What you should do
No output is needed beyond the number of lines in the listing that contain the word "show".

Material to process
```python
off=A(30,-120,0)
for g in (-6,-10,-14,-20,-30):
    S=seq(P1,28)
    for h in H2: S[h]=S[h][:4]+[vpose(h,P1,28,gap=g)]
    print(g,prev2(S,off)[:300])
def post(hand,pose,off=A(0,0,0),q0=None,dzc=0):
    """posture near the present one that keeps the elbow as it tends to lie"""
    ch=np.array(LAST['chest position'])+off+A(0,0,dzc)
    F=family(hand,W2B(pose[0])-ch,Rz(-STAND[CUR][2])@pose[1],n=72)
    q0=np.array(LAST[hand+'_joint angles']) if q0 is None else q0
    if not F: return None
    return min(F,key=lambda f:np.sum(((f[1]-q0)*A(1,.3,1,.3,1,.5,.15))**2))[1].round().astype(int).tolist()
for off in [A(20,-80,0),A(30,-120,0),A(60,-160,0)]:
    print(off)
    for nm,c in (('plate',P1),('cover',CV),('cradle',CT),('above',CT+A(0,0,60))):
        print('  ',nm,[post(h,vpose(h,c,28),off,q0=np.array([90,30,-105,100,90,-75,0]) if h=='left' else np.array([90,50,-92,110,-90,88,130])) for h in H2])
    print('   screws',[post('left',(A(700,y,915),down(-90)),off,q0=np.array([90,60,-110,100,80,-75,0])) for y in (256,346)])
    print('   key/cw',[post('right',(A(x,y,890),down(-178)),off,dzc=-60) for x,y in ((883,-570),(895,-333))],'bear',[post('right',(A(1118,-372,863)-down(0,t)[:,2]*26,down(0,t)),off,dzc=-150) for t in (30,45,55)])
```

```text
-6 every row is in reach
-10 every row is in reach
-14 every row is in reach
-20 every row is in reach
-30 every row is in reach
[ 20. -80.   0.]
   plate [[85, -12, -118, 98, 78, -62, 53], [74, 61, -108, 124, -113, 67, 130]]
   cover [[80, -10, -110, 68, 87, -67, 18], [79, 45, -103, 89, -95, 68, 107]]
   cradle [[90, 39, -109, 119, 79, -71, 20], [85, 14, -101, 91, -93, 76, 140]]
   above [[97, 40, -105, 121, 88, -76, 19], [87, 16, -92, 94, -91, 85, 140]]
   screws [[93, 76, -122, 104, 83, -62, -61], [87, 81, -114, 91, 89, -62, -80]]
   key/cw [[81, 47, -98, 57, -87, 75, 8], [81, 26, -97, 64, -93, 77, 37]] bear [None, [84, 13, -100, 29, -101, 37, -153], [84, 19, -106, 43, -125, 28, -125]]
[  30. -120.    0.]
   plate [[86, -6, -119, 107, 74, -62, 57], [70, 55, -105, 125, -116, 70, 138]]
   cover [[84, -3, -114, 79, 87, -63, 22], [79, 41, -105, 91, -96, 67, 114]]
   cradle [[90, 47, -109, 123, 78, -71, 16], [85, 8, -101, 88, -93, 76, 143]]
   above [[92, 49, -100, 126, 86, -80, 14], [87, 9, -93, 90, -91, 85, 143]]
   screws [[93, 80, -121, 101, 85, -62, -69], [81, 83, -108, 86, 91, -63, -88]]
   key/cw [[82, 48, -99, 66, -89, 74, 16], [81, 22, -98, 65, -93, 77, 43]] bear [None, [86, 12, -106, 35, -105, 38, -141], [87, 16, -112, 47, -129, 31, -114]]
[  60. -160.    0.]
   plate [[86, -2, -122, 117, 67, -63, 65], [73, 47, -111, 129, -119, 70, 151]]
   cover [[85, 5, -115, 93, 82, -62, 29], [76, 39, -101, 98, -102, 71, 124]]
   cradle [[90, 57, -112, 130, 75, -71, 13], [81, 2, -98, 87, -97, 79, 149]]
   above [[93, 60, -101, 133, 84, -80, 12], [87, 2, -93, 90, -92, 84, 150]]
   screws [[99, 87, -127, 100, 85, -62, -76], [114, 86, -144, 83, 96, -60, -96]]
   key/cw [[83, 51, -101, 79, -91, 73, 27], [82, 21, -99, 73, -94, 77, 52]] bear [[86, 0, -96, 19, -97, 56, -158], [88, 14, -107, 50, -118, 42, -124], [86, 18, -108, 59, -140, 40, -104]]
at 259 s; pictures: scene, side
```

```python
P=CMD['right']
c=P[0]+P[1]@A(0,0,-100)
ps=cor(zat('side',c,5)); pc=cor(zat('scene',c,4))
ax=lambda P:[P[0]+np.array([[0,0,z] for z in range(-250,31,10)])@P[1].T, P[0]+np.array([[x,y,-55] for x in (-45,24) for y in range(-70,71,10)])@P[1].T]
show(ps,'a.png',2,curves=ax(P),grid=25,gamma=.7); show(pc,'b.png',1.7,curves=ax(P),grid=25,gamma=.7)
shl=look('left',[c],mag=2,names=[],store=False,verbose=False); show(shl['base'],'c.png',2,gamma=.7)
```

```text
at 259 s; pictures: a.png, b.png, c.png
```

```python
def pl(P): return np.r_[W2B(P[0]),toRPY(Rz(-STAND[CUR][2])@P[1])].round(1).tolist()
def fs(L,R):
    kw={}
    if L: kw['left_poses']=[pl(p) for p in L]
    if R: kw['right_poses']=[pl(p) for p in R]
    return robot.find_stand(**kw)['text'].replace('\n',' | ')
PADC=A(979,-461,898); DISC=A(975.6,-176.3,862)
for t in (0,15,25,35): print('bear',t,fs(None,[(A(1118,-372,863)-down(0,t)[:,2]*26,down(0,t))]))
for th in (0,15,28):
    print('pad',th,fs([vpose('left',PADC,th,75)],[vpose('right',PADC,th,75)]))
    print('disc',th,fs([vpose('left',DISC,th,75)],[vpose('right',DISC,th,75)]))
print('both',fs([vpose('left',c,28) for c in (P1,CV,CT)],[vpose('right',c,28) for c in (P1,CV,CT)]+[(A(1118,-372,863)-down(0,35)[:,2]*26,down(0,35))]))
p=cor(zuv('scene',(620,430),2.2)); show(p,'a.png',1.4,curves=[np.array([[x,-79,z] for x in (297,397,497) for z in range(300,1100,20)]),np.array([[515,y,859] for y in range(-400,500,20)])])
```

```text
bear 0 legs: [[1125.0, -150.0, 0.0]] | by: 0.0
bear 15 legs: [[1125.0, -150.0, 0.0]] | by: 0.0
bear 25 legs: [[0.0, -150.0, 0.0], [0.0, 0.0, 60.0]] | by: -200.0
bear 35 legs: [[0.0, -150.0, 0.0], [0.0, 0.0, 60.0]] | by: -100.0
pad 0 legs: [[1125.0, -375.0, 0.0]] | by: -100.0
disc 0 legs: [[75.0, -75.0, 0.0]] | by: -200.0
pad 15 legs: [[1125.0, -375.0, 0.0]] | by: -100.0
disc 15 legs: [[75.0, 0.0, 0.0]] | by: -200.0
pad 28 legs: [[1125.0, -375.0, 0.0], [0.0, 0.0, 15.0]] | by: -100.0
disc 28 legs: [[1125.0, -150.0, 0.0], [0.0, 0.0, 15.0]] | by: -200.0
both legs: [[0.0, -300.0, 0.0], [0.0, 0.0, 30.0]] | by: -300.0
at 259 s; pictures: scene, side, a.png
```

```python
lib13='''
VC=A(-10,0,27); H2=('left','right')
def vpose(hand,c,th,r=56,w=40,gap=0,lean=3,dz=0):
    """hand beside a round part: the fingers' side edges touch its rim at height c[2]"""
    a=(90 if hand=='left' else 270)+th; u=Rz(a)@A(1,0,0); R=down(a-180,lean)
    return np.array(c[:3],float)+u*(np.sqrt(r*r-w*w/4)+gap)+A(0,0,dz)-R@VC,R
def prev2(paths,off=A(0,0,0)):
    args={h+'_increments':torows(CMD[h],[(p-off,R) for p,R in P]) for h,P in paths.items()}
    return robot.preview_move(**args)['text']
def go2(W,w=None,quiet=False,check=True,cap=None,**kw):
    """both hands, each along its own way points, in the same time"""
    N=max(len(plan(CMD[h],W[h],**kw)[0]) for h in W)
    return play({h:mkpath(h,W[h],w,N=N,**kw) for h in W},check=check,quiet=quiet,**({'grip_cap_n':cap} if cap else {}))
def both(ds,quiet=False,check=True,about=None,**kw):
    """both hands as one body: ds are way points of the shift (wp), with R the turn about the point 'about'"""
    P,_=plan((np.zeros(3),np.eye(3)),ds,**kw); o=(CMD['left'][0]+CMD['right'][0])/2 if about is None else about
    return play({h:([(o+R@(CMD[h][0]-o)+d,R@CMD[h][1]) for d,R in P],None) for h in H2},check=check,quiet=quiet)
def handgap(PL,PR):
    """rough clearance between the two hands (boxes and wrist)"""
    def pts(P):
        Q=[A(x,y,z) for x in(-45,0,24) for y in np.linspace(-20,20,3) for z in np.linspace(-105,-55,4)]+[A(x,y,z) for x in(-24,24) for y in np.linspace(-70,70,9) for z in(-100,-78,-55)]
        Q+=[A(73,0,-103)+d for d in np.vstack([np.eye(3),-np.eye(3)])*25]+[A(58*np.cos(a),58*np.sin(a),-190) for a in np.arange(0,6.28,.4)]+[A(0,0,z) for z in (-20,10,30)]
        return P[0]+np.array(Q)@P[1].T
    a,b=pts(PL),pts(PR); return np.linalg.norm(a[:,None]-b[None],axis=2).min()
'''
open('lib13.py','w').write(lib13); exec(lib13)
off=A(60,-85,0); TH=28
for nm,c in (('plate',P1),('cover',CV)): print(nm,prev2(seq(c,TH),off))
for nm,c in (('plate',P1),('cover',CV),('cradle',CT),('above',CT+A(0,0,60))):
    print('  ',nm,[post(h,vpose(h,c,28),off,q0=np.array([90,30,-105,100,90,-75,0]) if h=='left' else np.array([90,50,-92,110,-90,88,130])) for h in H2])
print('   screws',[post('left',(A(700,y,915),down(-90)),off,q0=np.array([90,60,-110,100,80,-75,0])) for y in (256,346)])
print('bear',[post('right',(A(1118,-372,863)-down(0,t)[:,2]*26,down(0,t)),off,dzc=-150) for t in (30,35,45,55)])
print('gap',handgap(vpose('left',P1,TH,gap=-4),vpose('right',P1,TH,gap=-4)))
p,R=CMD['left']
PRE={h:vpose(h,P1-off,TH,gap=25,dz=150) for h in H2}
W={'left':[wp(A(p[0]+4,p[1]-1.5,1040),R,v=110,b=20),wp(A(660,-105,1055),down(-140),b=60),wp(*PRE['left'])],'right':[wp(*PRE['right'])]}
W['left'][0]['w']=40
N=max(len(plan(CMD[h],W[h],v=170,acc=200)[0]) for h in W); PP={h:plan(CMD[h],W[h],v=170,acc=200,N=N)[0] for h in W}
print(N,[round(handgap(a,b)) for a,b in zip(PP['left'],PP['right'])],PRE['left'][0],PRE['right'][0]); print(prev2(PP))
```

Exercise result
3